> what's the best way to take the comma-
> separated tokens in the RAWDATA string below and correctly set their
> datatype? If I do nothing, everything is copied as-is as strings into
> the spreadsheet, which I don't want. The script below produces the
> result I'm looking for, but I wonder if there is a more idiomatic way
> using some built-in methods in xlwt for writing the correct data
> type.
In general, when you /know/ what type of Excel cell you want to write,
it is better to use directly the Row.set_cell_XXXX(col_index, value,
style) methods.
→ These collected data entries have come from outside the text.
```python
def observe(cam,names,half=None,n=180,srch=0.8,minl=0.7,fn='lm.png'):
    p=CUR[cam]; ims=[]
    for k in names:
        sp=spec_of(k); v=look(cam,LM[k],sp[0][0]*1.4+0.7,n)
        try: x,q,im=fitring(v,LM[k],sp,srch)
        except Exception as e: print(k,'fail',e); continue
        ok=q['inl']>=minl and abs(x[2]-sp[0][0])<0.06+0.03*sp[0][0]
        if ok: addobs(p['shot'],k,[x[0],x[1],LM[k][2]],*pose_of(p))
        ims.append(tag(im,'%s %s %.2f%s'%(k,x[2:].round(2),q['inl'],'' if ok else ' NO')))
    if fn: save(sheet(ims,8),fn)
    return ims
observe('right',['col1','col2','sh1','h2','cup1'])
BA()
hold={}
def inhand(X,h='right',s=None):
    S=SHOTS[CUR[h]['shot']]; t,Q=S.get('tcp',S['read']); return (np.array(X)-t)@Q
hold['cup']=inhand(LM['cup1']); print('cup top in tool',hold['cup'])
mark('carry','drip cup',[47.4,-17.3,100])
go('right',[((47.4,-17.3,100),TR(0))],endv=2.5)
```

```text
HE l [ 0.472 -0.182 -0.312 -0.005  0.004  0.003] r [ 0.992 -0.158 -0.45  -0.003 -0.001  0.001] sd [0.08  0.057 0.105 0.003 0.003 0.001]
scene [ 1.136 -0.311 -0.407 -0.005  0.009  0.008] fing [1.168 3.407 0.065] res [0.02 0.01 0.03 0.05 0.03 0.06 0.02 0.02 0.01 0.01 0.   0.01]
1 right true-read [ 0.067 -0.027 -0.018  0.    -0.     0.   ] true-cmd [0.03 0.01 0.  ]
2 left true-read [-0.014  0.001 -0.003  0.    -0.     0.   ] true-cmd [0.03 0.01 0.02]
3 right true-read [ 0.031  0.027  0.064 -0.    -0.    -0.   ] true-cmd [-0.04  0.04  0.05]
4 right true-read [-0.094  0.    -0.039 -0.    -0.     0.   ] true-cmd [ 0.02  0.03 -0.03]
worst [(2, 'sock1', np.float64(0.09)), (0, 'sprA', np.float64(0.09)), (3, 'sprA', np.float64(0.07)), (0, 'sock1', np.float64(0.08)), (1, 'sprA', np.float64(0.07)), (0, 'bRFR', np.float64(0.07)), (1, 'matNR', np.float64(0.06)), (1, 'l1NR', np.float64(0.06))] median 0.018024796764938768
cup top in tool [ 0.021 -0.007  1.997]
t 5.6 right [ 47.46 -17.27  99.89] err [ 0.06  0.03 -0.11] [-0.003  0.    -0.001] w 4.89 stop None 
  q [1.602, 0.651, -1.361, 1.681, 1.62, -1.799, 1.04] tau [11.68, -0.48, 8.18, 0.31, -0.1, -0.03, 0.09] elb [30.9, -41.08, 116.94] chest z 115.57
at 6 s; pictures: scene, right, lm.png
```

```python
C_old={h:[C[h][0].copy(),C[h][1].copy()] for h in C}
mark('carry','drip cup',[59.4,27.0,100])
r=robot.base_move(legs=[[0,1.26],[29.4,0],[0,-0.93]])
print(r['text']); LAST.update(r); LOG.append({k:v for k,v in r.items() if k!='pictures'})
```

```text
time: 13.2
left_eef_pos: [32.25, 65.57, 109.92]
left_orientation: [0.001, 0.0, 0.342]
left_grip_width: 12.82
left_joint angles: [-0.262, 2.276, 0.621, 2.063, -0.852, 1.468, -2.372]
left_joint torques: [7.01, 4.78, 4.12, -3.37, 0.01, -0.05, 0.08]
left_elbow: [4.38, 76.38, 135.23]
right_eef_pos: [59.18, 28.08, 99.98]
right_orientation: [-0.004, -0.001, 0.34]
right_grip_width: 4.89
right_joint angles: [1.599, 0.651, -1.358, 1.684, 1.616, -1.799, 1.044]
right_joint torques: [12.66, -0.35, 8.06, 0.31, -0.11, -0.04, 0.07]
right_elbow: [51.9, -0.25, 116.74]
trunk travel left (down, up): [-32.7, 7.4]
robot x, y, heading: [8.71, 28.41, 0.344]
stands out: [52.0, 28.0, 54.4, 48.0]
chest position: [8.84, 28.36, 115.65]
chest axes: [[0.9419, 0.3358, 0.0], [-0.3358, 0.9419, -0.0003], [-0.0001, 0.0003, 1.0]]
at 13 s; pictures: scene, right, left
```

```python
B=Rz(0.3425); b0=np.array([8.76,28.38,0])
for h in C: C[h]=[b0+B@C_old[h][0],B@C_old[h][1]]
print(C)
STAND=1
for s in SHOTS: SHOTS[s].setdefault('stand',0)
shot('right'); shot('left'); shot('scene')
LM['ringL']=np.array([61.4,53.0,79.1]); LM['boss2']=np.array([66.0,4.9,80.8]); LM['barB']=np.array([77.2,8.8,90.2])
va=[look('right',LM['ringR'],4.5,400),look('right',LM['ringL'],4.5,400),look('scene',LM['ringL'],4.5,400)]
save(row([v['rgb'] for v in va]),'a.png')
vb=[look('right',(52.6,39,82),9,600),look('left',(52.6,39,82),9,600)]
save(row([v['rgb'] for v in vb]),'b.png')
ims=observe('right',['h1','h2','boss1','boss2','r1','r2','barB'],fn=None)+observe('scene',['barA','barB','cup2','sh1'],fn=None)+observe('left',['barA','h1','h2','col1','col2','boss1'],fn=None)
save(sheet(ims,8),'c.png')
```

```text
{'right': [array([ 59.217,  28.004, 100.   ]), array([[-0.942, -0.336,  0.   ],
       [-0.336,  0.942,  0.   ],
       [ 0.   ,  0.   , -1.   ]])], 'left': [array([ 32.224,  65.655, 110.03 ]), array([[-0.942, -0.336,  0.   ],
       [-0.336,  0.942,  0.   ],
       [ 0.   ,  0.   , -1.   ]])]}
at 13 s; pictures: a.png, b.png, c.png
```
Note that sheet.write() calls one of these after a fair
amount of testing to determine which one to call.
The values of XXXX for the 5 basic cell types are: number, text,
boolean, blank, and error.
"number" means float. There is no point in testing your input for int
separately unless you want to format int and float data cells differently.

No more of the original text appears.